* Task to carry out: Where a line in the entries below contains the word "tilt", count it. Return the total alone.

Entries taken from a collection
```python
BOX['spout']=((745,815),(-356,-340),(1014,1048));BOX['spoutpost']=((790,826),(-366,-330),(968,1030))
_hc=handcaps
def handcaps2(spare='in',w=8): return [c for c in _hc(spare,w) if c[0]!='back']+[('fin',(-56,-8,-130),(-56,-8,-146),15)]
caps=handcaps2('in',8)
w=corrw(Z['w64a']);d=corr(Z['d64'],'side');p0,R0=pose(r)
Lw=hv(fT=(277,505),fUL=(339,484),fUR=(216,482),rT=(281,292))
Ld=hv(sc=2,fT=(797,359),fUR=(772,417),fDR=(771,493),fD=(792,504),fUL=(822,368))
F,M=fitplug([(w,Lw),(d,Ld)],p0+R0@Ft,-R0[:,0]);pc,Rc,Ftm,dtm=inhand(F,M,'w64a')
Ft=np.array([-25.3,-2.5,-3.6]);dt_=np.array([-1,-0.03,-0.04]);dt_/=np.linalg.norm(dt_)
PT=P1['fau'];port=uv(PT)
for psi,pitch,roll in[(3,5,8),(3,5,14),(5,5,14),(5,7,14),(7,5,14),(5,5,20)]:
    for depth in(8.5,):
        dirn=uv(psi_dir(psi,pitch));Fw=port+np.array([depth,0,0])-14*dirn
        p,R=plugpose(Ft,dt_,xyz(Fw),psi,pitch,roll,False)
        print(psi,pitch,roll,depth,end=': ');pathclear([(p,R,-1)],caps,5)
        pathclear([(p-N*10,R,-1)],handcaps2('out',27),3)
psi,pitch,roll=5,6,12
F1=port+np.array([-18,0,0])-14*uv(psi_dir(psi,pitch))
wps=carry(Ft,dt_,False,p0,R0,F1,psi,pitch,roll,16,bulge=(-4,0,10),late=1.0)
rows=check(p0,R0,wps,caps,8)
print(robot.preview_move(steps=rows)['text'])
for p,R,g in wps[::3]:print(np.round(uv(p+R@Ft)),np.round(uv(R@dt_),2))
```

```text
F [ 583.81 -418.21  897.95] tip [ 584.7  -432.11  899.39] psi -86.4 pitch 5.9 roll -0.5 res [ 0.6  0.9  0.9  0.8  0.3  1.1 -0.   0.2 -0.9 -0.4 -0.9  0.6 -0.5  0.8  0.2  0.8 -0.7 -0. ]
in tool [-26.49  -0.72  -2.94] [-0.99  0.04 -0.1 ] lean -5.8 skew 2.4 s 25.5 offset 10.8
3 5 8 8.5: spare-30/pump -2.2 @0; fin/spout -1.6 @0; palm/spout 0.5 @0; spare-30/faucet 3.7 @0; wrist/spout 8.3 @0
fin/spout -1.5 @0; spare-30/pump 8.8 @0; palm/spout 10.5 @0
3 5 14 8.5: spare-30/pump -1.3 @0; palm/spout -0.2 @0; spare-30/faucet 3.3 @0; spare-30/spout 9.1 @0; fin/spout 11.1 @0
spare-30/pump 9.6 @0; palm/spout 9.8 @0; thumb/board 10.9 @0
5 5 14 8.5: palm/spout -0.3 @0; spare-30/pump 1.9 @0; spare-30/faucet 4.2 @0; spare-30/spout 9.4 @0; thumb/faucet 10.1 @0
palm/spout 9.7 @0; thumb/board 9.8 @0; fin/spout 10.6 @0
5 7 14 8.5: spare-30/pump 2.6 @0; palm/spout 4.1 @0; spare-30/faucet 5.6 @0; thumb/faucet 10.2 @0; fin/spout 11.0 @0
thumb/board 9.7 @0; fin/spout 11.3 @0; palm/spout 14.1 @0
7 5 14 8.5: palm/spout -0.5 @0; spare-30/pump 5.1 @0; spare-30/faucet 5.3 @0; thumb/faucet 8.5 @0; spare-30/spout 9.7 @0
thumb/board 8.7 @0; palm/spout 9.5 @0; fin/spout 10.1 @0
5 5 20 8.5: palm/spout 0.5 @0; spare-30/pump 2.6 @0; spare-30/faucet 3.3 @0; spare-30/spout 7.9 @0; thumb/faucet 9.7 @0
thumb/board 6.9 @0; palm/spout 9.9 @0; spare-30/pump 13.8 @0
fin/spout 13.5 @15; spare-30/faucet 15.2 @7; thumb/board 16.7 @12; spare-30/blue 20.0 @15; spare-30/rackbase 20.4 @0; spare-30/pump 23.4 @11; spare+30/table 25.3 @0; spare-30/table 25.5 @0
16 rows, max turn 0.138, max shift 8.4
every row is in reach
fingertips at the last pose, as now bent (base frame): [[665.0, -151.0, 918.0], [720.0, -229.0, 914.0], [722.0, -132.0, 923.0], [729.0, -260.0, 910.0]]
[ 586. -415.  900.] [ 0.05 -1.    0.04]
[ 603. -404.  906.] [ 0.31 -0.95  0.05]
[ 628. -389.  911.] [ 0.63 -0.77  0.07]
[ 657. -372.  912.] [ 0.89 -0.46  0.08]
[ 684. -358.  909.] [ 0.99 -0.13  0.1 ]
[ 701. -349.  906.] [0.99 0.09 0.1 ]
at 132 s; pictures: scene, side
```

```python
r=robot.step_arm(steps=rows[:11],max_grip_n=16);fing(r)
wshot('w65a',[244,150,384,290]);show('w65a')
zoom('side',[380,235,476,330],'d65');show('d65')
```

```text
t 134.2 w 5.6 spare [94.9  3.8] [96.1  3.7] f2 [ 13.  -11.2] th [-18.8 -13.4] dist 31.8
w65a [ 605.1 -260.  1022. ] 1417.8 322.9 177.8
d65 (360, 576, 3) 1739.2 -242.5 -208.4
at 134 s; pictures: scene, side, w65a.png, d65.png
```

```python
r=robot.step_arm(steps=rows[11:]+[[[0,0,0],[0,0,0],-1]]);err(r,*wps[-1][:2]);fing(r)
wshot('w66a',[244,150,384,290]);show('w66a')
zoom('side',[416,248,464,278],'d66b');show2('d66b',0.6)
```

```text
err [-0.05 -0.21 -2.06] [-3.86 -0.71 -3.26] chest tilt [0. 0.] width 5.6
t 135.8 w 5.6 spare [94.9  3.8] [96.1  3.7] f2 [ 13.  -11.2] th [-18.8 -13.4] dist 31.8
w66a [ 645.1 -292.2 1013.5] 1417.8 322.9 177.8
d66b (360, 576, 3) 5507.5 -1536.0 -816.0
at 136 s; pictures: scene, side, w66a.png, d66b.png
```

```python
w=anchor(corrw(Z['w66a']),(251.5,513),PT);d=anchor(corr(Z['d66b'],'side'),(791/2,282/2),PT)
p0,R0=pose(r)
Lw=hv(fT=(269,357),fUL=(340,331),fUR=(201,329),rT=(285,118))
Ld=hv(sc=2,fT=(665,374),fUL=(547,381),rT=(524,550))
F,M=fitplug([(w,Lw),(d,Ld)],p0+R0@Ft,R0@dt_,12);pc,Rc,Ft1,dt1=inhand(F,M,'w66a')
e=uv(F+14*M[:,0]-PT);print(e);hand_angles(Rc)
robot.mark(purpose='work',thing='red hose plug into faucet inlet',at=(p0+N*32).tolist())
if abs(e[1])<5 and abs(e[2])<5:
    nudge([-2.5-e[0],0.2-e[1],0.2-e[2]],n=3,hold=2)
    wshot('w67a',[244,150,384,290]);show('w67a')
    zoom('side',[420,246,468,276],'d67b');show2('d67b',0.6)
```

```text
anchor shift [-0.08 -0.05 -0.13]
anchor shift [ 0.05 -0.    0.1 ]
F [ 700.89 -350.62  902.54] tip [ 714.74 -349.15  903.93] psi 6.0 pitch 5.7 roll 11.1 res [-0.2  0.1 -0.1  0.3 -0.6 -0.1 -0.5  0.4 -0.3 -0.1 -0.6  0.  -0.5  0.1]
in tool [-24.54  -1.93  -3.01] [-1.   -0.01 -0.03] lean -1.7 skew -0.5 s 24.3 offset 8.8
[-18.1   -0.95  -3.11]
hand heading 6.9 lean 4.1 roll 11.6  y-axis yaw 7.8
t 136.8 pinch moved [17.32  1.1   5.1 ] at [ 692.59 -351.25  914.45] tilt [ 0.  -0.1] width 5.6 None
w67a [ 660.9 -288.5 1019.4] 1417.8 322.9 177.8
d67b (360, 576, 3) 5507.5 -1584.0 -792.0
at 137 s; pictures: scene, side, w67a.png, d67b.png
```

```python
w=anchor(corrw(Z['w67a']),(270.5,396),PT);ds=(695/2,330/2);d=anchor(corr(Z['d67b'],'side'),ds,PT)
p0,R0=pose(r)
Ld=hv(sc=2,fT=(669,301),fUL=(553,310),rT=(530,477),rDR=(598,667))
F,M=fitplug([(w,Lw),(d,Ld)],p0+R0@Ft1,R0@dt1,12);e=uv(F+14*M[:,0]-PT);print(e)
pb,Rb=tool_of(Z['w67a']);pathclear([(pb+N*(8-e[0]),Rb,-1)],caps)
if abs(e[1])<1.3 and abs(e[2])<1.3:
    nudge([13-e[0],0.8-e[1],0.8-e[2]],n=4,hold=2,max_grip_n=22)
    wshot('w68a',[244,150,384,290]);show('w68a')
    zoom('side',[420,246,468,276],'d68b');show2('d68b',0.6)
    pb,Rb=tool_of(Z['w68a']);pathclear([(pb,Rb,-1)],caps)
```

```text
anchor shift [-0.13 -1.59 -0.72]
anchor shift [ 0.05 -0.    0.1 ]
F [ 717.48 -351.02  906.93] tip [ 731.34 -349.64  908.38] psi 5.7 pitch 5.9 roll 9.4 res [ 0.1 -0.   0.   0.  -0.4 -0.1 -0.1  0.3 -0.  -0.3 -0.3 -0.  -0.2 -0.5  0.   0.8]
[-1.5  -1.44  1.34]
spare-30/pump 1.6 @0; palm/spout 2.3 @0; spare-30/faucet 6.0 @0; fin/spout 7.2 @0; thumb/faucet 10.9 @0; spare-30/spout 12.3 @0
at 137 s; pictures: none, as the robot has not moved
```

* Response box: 2